Danny Kruger has written a defence of the infamous speech (read/watch) about youth crime that he wrote for David Cameron. A few paragraphs doesn't do his argument justice but this is the essence of it:
"This speech has gone down in Tory lore as a terrible blunder, but I am still rather proud of it. The nub of it was, that while we should certainly punish people who cross the line into criminality, on this side of the line we need ‘to show a lot more love’.
Love is a neglected crime-fighting device. But the need for it is powerfully proved in Felicity de Zulueta’s important book From Pain to Violence: The Traumatic Roots of Destructiveness. She argues that violence and hatred are not motive forces of their own: they are the terrible expression of wrecked relationships, of thwarted love."
He's completely right. The 'tough love' of punishment can be a blunt tool without the encouragement that 'soft love' brings, and saying so doesn't mean you're some kind of detached-from-reality, soft-on-crime, "Hello Sun" morally relativist liberal (ask Lord Tebbit). David Davis' line that "I also would like to hug a hoodie but for rather longer and harder" was guaranteed to go down well at Party Conference, but it's not the solution.
I'm a bit of a righteous have-a-go-hero when it comes to dealing with things like "the spit-filled mouth of the little rat-faced boy who punched me" that Danny described. But dealing with youths at that stage of waywardness is merely using a reactive stick, when a proactive carrot earlier on could have done the trick.

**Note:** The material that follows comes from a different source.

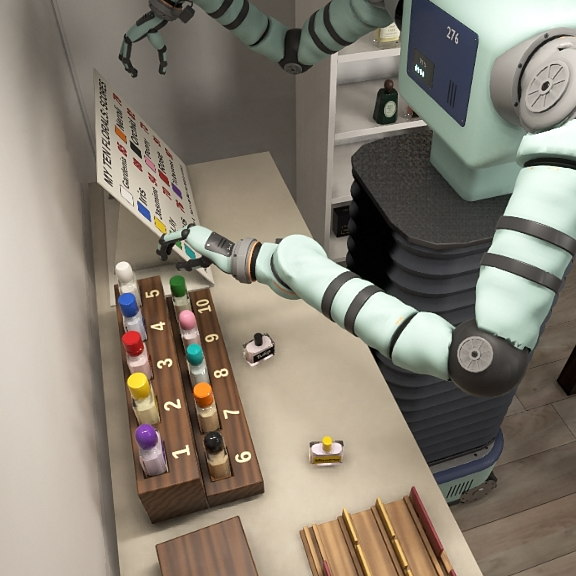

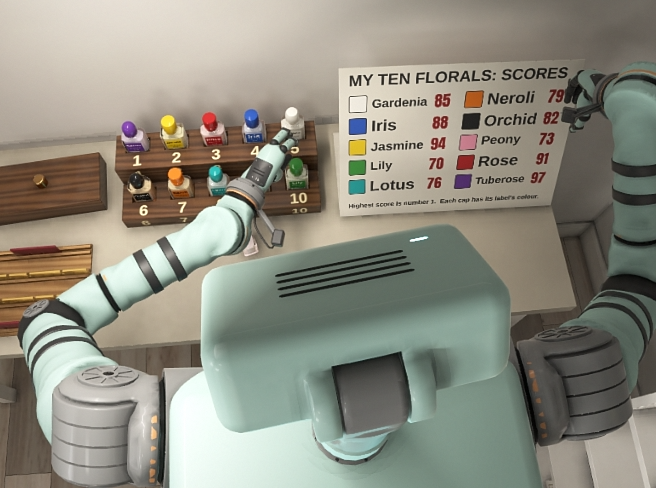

That's not to say there's no hope at that stage. There's always a hope if people are given a second chance. I happen to be going to a play on knife crime tonight (wearing one of my hoodies, in fact) performed by ex-cons and organised by the small charity Danny left David Cameron's office to run with his wife. It works as much by forming relationships between the charity workers and the convicts as by them applying themselves to the discipline of acting. Danny certainly practices what he preaches.